For here is a man of the people; thus there is no better choice for the task of presiding over a government which should be - but too often has not been - in the words of Abraham Lincoln, "of the people, by the people, for the people".
No silver spoon adorned his mouth when he was born; no vast dynastic wealth was his for the asking.
Rather, he is what we often call a self-made man, which is never really true, for all of those who drag themselves up by their boot straps receive help from someone along the way - in Mr Obama's case his maternal grandmother.
He is highly intelligent, articulate, a profound thinker with a well-developed world view, an idealist, a man of faith, compassionate and inspirational.
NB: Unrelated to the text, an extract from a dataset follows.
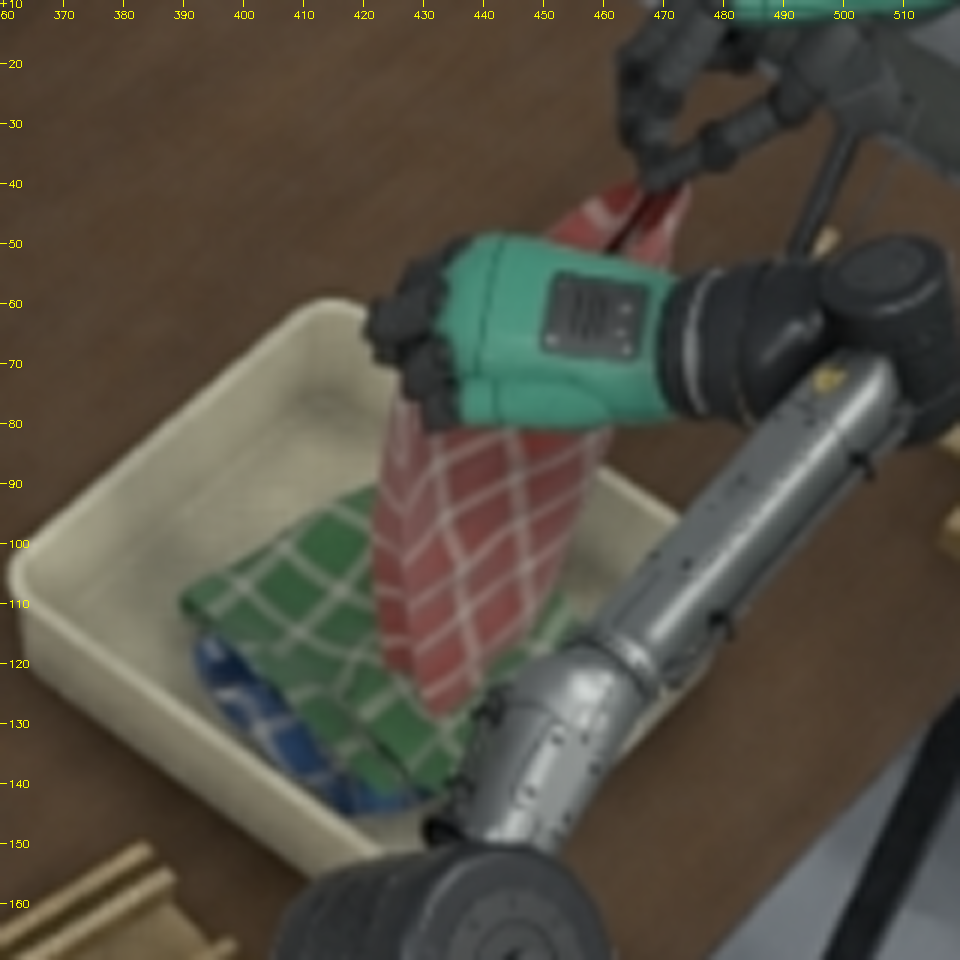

This is in marked contrast to most of the presidents who have ruled in my lifetime, but particularly to the arrogant, ignorant, empty-headed immediate past-president, led by the nose for eight long years by a bunch of ruthless, greedy, unscrupulous, neo-conservative thieves and thugs.
Mr Obama is so inspirational, in fact, that he caused me to stumble out of bed at an ungodly hour on Wednesday morning to turn on the television and watch as he became the United States' 44th president, something I have never done in my life.
I'm glad I did, for it was an occasion of immense significance - even, perhaps, a pivotal point in our history.
It was, as one CNN commentator put it, "not so much a transition as a transformation".
And how we all hope, and many of us pray, that it is indeed, that the US and the world are at a turning point, that in spite of the daunting difficulties, President Obama will have the wit, the courage, the stamina, the perseverance to prevail.
There is plenty of room to believe that he will, for most of all he is a man of vision, and, as the Book of Proverbs says, "Where there is no vision, the people perish ..."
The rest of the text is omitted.